A few thousand Morsi supporters gathered in front of a mosque in the outlying Cairo district of Nasr City during Friday prayers. Many carried banners proclaiming support for the president and the crowd broke into periodic chants of “Islamic rule, Islamic rule.”
At the same time, anti-Morsi protesters chanted slogans calling for the president to resign, marching from at least three Cairo districts towards the city's iconic Tahrir Square.
In Egypt's second largest city of Alexandria, several thousand opponents of the president gathered in a seaside district, chanting slogans in favor of toppling the government. Protesters also demanded that the Islamist Muslim Brotherhood group stop meddling in politics. Reuters news agency reports that at least 36 people were wounded in clashes in Alexandria.

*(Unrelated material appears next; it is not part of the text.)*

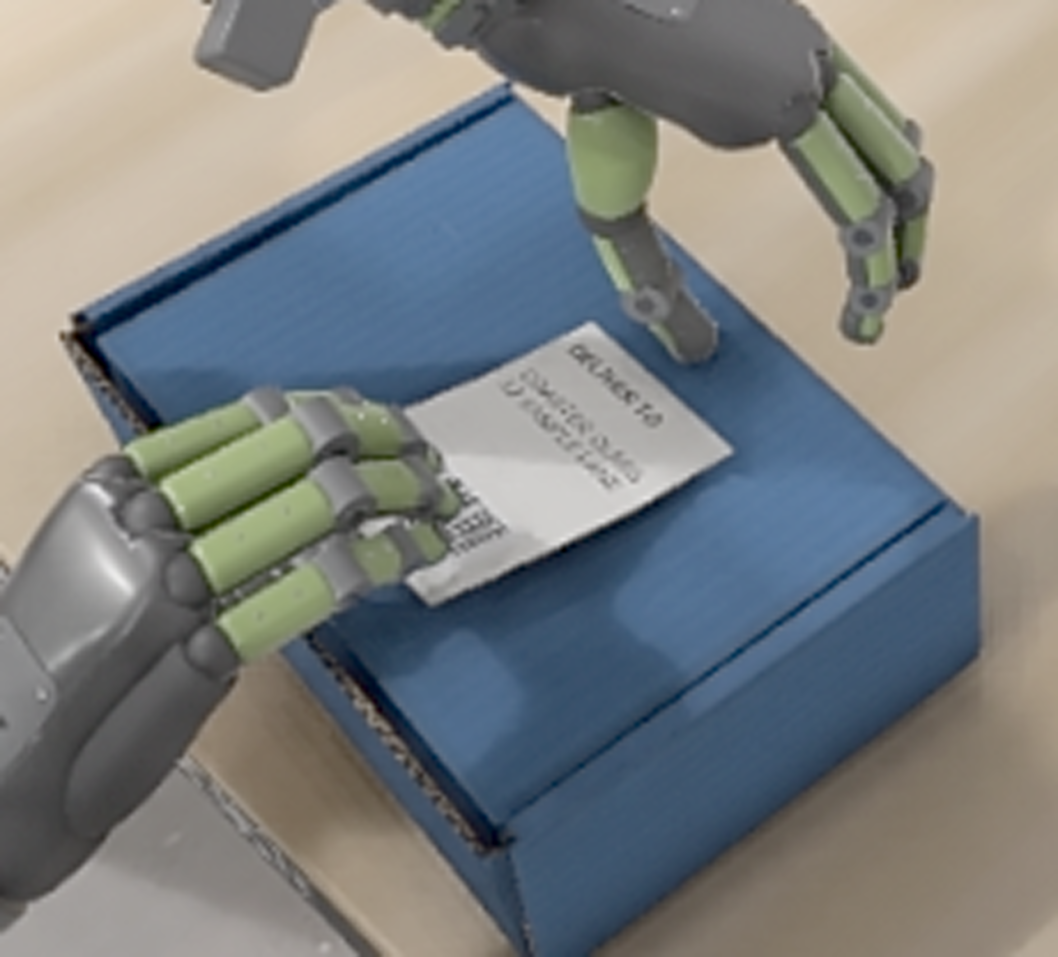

Battles between Morsi supporters and opponents in the provincial regions of Fayyoum, Sharqiya and Dhekeliya left at least three dead and 300 wounded in the last 48 hours. At least one Muslim Brotherhood political office was attacked and burned, near Cairo.
A new opposition movement calling itself “tamarud” or “rebellion” claims to have gathered 15 million signatures asking the president to step down. There is worry that young tamarud members will clash with the president's supporters who say that he was “democratically” elected and must remain.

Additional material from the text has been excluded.